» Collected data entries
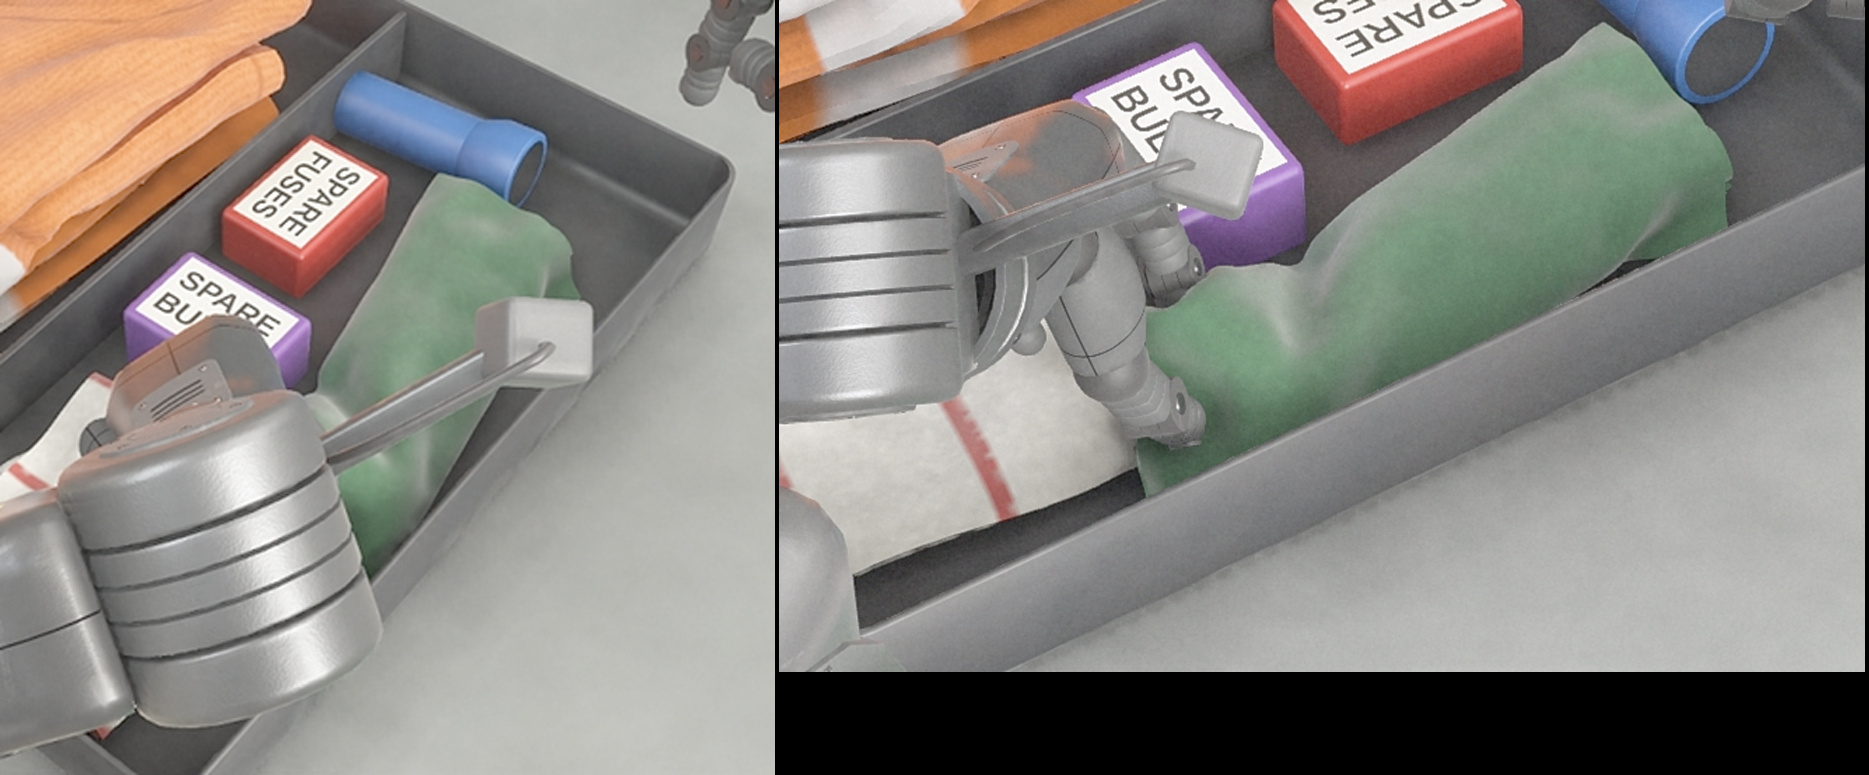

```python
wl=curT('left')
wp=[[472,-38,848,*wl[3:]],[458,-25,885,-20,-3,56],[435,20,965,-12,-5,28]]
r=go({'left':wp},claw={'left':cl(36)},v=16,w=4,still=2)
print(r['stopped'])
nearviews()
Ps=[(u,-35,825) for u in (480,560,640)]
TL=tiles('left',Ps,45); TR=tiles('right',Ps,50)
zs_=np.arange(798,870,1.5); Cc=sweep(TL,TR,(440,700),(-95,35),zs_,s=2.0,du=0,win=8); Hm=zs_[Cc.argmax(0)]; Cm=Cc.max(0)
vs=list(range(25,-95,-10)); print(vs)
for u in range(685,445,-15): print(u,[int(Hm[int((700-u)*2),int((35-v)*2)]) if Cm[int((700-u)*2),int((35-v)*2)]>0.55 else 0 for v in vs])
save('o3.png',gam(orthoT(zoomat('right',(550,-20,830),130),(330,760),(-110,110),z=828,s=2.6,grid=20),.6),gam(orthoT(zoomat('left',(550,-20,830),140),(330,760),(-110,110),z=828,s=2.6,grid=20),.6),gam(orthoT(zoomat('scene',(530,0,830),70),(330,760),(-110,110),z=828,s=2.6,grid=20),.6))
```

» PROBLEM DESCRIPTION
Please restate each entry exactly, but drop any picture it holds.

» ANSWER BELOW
```python
wl=curT('left')
wp=[[472,-38,848,*wl[3:]],[458,-25,885,-20,-3,56],[435,20,965,-12,-5,28]]
r=go({'left':wp},claw={'left':cl(36)},v=16,w=4,still=2)
print(r['stopped'])
nearviews()
Ps=[(u,-35,825) for u in (480,560,640)]
TL=tiles('left',Ps,45); TR=tiles('right',Ps,50)
zs_=np.arange(798,870,1.5); Cc=sweep(TL,TR,(440,700),(-95,35),zs_,s=2.0,du=0,win=8); Hm=zs_[Cc.argmax(0)]; Cm=Cc.max(0)
vs=list(range(25,-95,-10)); print(vs)
for u in range(685,445,-15): print(u,[int(Hm[int((700-u)*2),int((35-v)*2)]) if Cm[int((700-u)*2),int((35-v)*2)]>0.55 else 0 for v in vs])
save('o3.png',gam(orthoT(zoomat('right',(550,-20,830),130),(330,760),(-110,110),z=828,s=2.6,grid=20),.6),gam(orthoT(zoomat('left',(550,-20,830),140),(330,760),(-110,110),z=828,s=2.6,grid=20),.6),gam(orthoT(zoomat('scene',(530,0,830),70),(330,760),(-110,110),z=828,s=2.6,grid=20),.6))
```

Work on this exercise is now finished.